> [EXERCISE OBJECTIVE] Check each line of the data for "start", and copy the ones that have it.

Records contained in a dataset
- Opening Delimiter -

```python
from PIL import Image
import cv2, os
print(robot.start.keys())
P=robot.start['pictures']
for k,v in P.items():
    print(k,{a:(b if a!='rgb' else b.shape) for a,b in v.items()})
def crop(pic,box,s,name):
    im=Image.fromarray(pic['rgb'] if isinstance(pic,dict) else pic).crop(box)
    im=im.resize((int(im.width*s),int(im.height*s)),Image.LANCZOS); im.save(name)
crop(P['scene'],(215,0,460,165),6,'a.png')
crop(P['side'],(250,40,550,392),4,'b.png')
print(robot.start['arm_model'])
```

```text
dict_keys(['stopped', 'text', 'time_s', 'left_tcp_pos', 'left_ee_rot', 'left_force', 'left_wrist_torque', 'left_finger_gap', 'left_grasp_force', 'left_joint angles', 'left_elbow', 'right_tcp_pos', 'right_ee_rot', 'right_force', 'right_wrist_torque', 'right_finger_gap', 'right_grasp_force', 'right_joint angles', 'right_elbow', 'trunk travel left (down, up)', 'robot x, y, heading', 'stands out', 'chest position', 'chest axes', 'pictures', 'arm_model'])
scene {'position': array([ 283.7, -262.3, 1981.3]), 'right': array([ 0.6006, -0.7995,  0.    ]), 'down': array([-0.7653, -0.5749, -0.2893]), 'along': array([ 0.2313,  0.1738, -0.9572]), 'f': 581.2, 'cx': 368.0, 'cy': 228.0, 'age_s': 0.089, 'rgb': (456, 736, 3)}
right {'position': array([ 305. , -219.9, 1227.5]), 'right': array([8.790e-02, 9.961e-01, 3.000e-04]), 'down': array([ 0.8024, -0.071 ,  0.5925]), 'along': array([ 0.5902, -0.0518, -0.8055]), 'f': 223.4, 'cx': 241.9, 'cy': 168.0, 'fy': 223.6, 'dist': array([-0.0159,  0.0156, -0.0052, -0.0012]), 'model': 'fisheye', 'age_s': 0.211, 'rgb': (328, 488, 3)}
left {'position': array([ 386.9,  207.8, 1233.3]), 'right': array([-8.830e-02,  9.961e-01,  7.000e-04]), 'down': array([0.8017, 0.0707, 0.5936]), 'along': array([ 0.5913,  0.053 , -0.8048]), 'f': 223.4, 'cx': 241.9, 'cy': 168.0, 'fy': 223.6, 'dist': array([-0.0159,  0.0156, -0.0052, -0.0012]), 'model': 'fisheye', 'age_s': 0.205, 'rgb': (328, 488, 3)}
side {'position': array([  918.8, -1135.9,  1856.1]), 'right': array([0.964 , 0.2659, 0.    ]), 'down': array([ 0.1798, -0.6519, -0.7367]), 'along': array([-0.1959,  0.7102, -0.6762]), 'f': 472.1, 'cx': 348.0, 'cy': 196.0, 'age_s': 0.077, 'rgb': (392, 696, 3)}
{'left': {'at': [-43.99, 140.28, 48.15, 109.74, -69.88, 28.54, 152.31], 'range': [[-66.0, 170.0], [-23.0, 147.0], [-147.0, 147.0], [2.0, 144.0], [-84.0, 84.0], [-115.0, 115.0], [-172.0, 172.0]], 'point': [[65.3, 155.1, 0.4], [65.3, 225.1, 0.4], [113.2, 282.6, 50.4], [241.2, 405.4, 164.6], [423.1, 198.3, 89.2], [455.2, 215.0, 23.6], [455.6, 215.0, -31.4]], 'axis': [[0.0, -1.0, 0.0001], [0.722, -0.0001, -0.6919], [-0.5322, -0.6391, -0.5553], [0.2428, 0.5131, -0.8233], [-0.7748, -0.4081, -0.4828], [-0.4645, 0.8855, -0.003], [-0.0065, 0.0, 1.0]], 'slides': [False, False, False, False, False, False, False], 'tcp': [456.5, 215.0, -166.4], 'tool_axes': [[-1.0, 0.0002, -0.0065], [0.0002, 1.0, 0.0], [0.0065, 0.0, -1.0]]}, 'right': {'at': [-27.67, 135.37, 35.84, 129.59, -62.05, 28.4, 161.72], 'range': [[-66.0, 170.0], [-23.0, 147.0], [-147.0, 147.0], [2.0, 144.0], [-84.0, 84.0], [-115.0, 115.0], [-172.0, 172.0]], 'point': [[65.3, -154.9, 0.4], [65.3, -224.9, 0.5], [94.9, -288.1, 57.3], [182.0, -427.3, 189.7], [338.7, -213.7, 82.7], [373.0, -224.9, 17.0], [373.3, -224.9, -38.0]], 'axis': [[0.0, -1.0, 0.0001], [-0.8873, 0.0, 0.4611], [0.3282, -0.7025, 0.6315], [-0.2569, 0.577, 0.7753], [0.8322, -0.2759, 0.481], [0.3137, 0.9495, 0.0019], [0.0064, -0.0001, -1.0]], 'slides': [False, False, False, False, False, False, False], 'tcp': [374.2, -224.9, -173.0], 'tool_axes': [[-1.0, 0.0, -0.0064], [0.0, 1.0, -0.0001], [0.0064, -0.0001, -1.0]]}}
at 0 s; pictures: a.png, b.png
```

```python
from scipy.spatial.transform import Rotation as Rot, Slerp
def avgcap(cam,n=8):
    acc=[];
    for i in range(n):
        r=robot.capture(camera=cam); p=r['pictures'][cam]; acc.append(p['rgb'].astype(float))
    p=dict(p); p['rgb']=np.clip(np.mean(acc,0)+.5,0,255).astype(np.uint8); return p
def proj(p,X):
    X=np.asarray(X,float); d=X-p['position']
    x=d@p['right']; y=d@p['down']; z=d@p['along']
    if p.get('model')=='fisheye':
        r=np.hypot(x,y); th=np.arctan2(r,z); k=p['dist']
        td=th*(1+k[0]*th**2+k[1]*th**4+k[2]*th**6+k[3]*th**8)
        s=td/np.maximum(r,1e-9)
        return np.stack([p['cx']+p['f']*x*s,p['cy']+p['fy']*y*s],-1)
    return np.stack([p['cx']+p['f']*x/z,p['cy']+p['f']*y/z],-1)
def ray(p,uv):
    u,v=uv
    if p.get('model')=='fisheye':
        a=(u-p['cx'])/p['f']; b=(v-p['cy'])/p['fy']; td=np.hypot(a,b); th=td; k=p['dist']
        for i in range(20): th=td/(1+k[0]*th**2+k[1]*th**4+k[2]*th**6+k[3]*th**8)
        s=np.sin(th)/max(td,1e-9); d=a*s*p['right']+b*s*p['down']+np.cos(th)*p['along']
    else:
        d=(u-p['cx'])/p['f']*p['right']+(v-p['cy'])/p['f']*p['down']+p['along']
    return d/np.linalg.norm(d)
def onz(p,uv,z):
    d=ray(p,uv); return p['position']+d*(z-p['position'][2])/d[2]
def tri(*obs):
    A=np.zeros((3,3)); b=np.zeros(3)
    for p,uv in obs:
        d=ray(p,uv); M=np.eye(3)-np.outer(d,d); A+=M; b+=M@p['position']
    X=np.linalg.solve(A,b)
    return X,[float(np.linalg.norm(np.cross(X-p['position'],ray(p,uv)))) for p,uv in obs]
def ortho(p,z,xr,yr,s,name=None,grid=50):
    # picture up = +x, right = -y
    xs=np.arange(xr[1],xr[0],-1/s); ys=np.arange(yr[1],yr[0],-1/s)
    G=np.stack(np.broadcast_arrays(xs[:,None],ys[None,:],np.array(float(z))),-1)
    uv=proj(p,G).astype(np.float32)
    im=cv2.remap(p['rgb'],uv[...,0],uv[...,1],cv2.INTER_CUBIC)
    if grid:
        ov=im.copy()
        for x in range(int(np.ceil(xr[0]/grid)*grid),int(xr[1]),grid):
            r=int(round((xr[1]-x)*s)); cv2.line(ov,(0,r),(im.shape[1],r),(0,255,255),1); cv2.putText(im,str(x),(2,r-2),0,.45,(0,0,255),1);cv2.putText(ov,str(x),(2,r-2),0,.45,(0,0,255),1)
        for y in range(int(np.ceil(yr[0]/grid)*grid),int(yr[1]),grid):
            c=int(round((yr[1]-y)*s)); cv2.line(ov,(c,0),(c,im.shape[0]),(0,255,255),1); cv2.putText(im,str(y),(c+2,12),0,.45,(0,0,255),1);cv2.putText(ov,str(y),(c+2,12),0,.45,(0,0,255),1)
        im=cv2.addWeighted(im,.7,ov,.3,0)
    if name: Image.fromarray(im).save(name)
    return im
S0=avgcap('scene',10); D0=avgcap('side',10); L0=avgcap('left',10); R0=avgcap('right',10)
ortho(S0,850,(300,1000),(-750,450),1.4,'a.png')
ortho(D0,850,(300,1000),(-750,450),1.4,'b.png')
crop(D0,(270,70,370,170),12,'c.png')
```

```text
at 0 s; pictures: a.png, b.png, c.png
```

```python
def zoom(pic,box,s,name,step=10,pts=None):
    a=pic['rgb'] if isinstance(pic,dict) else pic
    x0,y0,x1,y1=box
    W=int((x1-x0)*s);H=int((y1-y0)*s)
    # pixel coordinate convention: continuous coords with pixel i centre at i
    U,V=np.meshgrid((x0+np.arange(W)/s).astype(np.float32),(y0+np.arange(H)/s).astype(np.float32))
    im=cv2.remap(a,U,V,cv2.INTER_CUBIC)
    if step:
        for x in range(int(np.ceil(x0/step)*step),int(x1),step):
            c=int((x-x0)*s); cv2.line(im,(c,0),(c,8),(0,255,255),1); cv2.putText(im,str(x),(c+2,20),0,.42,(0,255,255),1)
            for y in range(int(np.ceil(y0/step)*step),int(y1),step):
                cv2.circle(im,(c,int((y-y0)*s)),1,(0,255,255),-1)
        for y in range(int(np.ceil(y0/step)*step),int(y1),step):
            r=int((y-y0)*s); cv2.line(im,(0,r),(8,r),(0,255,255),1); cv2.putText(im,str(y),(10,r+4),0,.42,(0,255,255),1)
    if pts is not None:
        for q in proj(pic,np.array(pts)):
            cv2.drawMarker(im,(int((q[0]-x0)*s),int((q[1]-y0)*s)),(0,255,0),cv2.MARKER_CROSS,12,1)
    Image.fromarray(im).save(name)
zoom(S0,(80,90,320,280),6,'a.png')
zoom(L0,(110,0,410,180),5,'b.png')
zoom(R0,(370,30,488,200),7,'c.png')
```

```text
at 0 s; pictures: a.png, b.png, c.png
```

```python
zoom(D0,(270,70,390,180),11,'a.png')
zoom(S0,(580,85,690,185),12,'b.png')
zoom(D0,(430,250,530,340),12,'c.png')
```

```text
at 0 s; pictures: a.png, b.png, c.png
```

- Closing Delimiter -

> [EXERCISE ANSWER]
print(robot.start.keys())
P=robot.start['pictures']
print(robot.start['arm_model'])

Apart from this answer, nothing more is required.